Namaku Genta. Aku suka
sekali membunyikan genta-genta kecil yang dipasang Kak Nina di balkon kamarnya.
Ketika gemerincing itu terdengar membelah udara, Kak Nina selalu melongokkan
kepalanya ke luar. Dan ketika ia melihatku duduk menunggunya di bawah pohon
mangga, ia selalu mengembangkan senyumnya yang manis.
Kadang-kadang aku
membunyikan genta-genta kecil itu saat Kak Nina tak ada di rumah. Mamanya yang
akan melongokkan kepala. Tanpa melihatku, ia akan berucap lembut, “Nina sedang
pergi, Genta, nanti saja kau kembali ya?” Maka aku pun menunggu kedatangan Kak
Nina sambil bergulingan di bawah pohon mangga.
Aku bukan siapa-siapa
Kak Nina. Hanya seorang anak tetangga. Tapi Kak Nina menyayangiku. Karena ia tak
punya adik sendiri. Aku sebenarnya punya kakak. Tapi rasa sayangnya padaku
kurasakan tak sebesar rasa sayang Kak Nina.
Ketika kesedihan itu
menghimpitku, aku selalu lari pada Kak Nina. Lalu dia akan mendengarkan
keluh-kesahku dengan sabar. Mengelus lembut kepalaku. Membisikkan
kalimat-kalimat yang selalu terdengar sangat menghiburku.
Dan sekarang aku ingin
menemui Kak Nina. Karena sebuah rasaku. Pada seseorang. Yang senyumnya terlihat
begitu bercahaya di mataku. Aku bertemu dengannya lima hari yang lalu. Sejak
itu hatiku seakan melambung setiap kali melihatnya.
Wajahnya yang bersih
terlihat sangat teduh di mataku. Juga tatapan matanya. Juga senyumnya. Tapi dia
hanya diam. Belum mengatakan apa-apa. Kurasa aku hanya baru bisa bermimpi. Dan mimpiku bukan puing, aku berdiri
membangun mimpi di atas mimpi.
Ini yang ingin
kuceritakan pada Kak Nina. Tapi mengapa hingga malam menjelang ia belum pulang
juga? Iseng kubunyikan genta-genta kecil itu.
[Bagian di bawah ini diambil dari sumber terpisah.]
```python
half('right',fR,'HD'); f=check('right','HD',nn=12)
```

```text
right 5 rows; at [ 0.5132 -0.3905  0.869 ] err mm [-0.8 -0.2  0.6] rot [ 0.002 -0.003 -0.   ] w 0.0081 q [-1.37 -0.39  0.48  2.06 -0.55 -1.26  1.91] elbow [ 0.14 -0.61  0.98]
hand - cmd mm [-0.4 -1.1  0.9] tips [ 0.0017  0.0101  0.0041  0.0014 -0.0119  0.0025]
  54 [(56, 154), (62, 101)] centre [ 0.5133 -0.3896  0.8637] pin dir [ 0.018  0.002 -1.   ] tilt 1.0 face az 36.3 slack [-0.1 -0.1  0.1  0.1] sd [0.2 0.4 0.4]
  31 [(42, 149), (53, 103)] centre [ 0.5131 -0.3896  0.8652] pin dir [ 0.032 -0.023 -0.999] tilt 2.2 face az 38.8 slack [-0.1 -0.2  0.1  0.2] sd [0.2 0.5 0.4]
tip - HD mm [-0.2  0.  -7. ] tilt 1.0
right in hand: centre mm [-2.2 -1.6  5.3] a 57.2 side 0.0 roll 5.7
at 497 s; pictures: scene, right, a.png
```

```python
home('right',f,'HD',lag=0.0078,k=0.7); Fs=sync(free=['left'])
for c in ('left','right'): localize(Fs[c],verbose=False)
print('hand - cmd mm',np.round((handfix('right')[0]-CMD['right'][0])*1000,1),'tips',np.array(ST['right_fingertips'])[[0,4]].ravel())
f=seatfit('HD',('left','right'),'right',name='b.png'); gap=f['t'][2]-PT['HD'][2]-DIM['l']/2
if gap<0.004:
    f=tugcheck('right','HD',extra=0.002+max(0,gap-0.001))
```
Tak lama kemudian Tante Yuri,
mama Kak Nina, melongokan kepala dari balik jendela ruang makan.
“Genta sayang, Nina belum pulang. Besok saja kau
kembali ya?” ucapnya, selalu lembut.
Aku terpaksa
mengangguk. Langkahku terasa begitu ringan ketika meninggalkan rumah itu.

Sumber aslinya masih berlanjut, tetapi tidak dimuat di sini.